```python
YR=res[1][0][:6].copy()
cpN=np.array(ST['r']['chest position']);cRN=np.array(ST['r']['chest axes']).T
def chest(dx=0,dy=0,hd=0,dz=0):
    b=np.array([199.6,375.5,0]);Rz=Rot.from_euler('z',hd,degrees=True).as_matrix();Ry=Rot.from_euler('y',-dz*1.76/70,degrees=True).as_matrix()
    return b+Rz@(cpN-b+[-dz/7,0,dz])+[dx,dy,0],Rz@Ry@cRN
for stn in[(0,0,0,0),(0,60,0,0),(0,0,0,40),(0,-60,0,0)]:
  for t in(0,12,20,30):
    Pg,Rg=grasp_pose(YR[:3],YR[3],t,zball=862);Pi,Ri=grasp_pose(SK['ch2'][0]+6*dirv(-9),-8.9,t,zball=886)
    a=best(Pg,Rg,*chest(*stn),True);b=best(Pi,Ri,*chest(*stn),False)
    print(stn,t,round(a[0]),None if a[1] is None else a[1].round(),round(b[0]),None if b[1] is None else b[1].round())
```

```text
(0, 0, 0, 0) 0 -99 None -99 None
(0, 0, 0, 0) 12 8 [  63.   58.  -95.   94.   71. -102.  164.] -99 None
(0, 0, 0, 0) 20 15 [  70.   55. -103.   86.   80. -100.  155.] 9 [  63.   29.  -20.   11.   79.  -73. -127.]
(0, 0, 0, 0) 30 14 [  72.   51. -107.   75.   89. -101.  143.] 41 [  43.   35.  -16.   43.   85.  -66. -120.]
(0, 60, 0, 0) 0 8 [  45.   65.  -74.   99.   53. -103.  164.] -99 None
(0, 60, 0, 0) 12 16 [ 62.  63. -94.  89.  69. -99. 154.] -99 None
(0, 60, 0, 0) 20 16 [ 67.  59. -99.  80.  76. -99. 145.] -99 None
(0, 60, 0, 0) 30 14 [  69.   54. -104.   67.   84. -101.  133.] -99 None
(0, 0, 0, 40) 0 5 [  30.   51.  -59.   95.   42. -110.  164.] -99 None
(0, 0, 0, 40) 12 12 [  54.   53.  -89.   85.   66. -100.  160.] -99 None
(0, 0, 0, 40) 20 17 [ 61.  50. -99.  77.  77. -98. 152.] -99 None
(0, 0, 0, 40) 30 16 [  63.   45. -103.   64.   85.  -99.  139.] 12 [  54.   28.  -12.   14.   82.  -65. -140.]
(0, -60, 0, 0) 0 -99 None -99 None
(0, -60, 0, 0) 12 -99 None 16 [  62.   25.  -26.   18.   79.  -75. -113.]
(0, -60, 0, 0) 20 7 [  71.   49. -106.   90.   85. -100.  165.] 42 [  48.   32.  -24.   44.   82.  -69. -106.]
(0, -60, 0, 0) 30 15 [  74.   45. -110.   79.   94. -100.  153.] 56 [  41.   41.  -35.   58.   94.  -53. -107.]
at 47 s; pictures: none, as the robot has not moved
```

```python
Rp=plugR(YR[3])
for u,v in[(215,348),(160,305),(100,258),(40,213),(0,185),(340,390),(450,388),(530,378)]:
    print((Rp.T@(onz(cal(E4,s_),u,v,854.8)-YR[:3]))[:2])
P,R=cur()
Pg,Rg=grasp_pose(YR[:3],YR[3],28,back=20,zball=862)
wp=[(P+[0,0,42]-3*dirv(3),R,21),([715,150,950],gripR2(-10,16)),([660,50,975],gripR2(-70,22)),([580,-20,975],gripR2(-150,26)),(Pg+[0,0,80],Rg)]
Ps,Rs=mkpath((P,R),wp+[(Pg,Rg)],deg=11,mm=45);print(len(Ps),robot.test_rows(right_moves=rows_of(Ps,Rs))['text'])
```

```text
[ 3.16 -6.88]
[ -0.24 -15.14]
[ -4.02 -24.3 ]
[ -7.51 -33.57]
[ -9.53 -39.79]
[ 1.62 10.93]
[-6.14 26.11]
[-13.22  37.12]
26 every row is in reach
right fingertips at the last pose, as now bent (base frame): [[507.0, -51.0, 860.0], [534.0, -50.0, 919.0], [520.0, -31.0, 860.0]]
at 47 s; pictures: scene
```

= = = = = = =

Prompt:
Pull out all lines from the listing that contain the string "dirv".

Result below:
    Pg,Rg=grasp_pose(YR[:3],YR[3],t,zball=862);Pi,Ri=grasp_pose(SK['ch2'][0]+6*dirv(-9),-8.9,t,zball=886)
wp=[(P+[0,0,42]-3*dirv(3),R,21),([715,150,950],gripR2(-10,16)),([660,50,975],gripR2(-70,22)),([580,-20,975],gripR2(-150,26)),(Pg+[0,0,80],Rg)]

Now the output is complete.